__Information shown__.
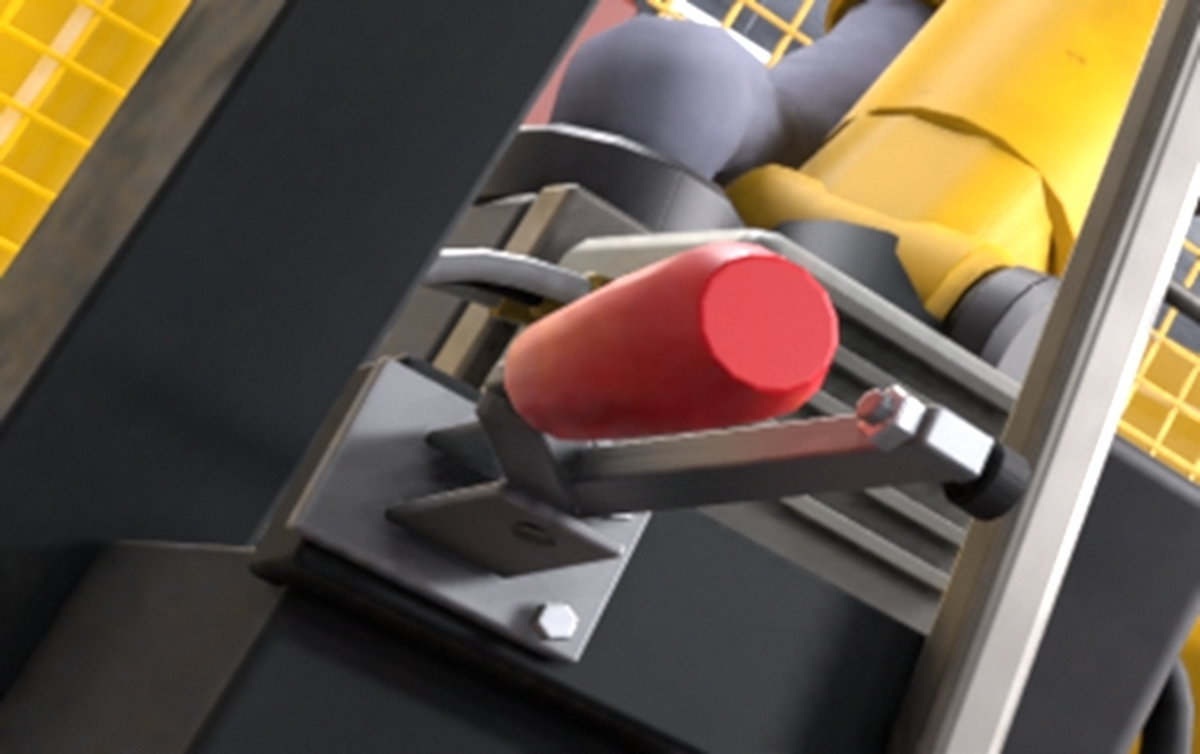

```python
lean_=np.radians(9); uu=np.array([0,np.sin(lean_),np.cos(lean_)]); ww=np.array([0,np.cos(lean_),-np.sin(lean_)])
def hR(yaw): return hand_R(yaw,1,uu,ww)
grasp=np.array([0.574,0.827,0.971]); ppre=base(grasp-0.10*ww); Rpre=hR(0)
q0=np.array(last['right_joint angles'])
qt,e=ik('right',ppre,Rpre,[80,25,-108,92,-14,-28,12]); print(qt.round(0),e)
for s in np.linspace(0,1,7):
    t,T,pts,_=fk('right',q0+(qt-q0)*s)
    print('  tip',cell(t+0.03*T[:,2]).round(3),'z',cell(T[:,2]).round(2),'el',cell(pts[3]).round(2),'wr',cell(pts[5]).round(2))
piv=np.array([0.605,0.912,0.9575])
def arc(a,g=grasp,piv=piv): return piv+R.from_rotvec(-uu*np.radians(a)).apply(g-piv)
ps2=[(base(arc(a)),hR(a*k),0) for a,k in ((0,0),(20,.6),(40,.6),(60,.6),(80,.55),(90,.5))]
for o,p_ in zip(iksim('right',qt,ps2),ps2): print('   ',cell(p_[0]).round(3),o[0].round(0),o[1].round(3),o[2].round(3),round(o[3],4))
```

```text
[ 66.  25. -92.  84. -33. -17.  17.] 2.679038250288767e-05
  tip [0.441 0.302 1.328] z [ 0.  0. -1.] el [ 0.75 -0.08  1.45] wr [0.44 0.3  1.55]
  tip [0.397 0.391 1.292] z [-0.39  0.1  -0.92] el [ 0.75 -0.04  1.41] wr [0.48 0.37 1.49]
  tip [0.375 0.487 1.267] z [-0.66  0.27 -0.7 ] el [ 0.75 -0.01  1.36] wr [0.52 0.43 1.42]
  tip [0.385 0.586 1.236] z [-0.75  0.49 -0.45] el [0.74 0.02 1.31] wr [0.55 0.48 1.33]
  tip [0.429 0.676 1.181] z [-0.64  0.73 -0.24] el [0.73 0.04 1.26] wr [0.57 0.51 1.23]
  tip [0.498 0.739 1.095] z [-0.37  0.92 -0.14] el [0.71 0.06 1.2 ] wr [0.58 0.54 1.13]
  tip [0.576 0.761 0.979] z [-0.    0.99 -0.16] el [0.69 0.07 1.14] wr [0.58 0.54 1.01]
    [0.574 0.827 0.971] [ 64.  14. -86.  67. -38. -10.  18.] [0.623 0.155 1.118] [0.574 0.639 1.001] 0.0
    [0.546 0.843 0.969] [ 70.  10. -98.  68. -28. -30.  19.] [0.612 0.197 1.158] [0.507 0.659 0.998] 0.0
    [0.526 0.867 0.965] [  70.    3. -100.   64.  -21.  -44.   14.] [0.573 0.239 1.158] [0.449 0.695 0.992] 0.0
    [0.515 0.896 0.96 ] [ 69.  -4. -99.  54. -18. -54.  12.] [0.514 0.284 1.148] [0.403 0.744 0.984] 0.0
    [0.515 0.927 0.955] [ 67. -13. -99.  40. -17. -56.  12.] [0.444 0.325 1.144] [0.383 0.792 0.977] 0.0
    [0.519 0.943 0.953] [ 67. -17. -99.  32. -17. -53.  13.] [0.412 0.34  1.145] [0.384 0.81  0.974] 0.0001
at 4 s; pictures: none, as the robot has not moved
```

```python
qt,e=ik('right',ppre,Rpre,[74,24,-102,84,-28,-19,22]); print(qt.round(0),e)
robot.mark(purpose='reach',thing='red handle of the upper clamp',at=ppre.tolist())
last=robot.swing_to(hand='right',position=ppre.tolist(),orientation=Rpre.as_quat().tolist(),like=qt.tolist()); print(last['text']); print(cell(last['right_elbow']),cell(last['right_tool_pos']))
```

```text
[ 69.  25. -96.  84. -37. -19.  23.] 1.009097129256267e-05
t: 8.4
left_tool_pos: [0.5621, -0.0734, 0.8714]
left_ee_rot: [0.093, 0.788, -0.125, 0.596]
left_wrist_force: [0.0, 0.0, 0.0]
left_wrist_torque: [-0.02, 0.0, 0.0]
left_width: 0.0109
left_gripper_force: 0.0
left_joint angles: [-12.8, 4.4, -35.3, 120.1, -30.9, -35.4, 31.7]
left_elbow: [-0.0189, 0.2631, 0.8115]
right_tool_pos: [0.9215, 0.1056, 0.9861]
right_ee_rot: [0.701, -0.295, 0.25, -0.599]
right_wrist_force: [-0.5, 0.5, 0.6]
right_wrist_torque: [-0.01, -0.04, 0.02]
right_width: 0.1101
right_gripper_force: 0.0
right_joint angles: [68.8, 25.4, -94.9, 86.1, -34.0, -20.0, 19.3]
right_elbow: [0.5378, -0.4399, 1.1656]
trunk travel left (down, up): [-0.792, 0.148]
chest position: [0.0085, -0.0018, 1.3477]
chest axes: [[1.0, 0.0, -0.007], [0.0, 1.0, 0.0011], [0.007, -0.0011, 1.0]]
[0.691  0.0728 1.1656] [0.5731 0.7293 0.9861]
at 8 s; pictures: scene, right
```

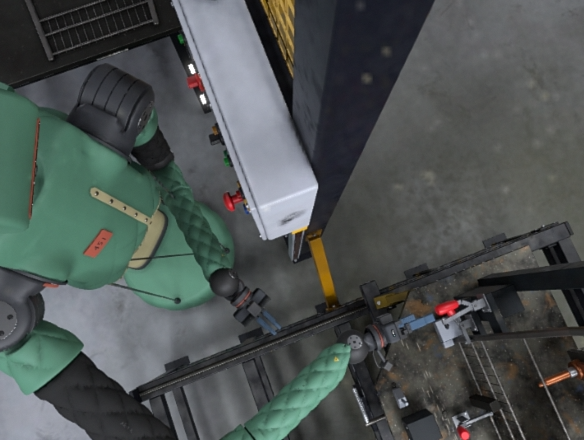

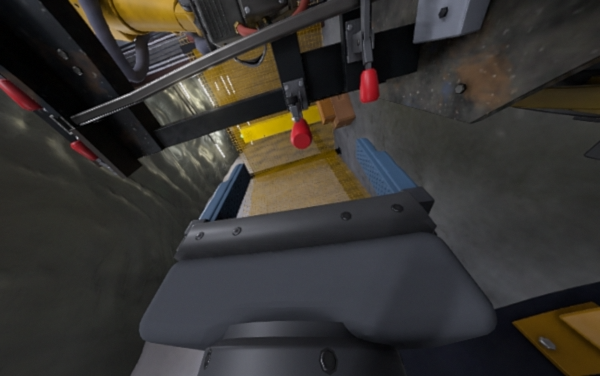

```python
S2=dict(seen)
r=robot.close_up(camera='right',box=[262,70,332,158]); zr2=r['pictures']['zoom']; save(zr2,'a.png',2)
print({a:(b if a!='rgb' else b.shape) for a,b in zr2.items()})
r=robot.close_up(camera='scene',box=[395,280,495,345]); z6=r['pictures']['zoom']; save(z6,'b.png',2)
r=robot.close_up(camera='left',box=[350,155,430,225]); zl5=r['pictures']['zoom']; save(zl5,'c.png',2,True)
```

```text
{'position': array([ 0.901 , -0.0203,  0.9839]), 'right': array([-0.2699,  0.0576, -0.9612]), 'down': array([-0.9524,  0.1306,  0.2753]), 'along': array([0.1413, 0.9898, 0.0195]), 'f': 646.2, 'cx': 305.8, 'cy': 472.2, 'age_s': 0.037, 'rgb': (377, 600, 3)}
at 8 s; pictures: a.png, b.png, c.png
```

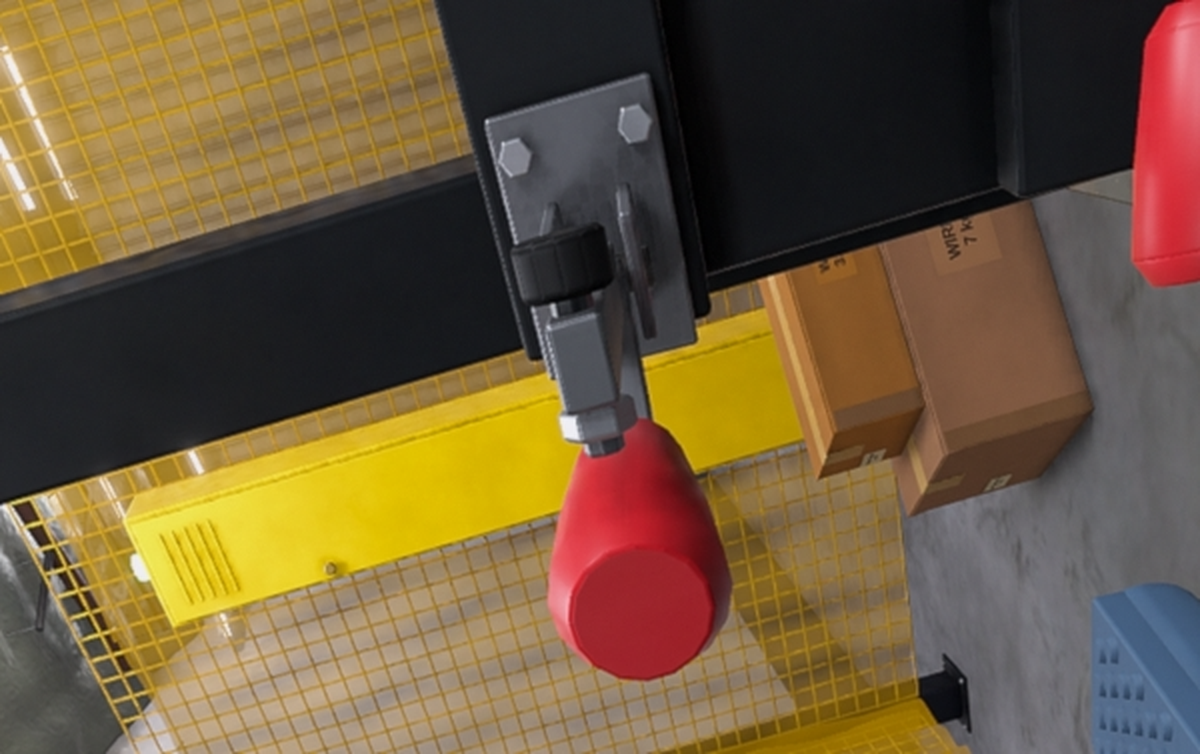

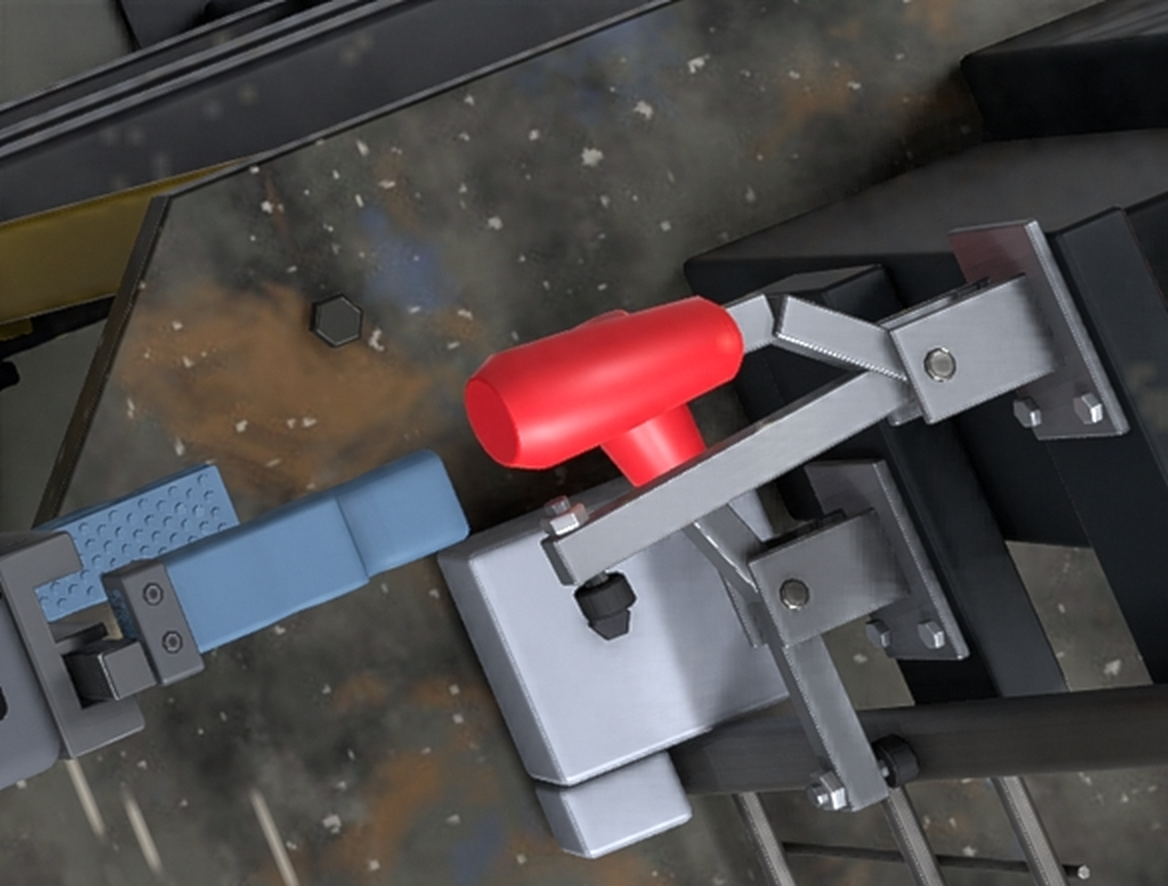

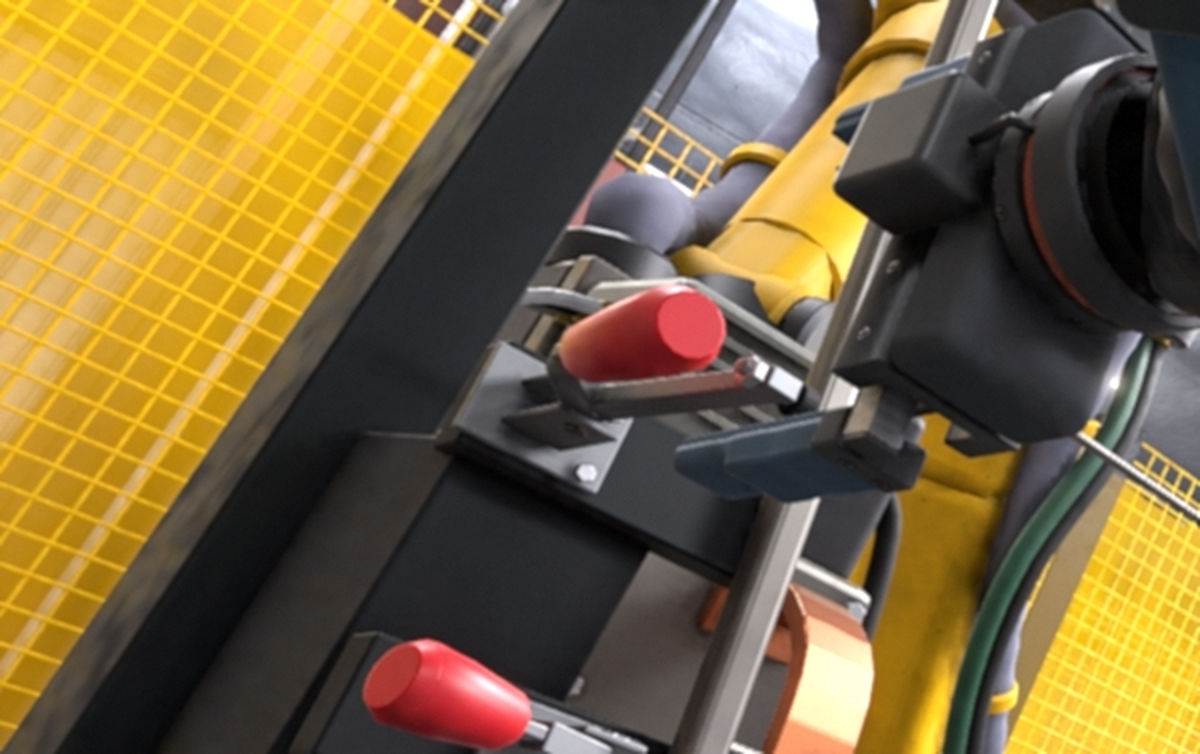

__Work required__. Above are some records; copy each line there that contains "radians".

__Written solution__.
lean_=np.radians(9); uu=np.array([0,np.sin(lean_),np.cos(lean_)]); ww=np.array([0,np.cos(lean_),-np.sin(lean_)])
def arc(a,g=grasp,piv=piv): return piv+R.from_rotvec(-uu*np.radians(a)).apply(g-piv)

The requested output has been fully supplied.